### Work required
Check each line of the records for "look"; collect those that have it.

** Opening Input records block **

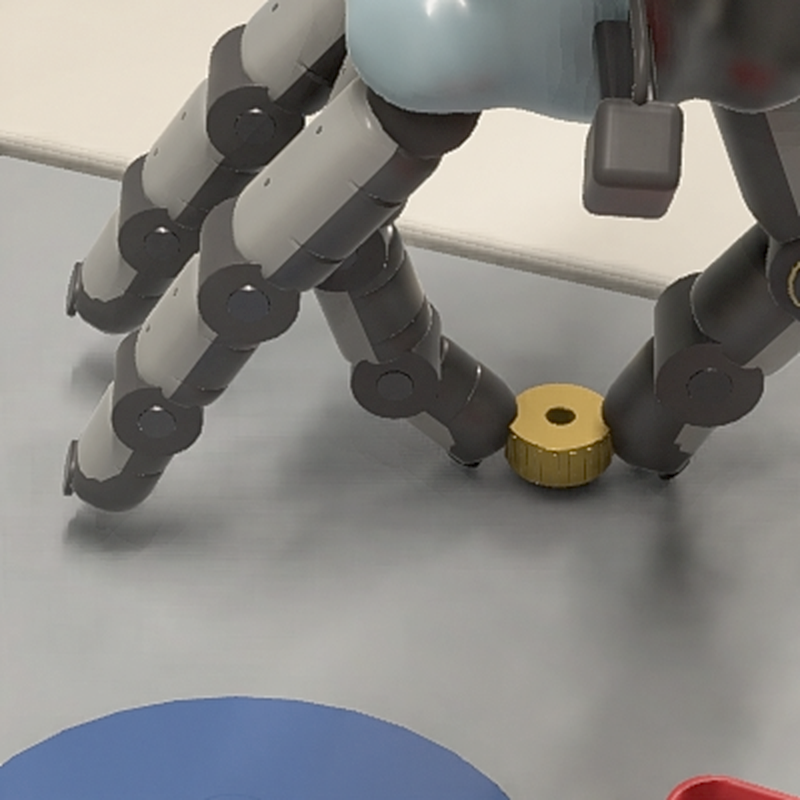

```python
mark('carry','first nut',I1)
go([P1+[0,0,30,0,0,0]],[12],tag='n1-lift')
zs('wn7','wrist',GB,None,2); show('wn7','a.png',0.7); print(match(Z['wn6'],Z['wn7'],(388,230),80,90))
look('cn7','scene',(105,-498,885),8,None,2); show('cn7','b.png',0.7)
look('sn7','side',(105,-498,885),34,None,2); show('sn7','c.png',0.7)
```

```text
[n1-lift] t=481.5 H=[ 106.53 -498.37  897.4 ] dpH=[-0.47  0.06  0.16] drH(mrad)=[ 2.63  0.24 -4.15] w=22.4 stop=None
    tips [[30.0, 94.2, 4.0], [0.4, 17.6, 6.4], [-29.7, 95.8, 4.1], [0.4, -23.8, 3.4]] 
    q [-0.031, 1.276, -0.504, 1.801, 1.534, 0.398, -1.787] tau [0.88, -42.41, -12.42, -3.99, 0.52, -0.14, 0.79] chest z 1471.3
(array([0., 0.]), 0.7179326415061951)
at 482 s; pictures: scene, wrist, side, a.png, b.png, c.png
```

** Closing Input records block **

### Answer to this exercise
look('cn7','scene',(105,-498,885),8,None,2); show('cn7','b.png',0.7)
look('sn7','side',(105,-498,885),34,None,2); show('sn7','c.png',0.7)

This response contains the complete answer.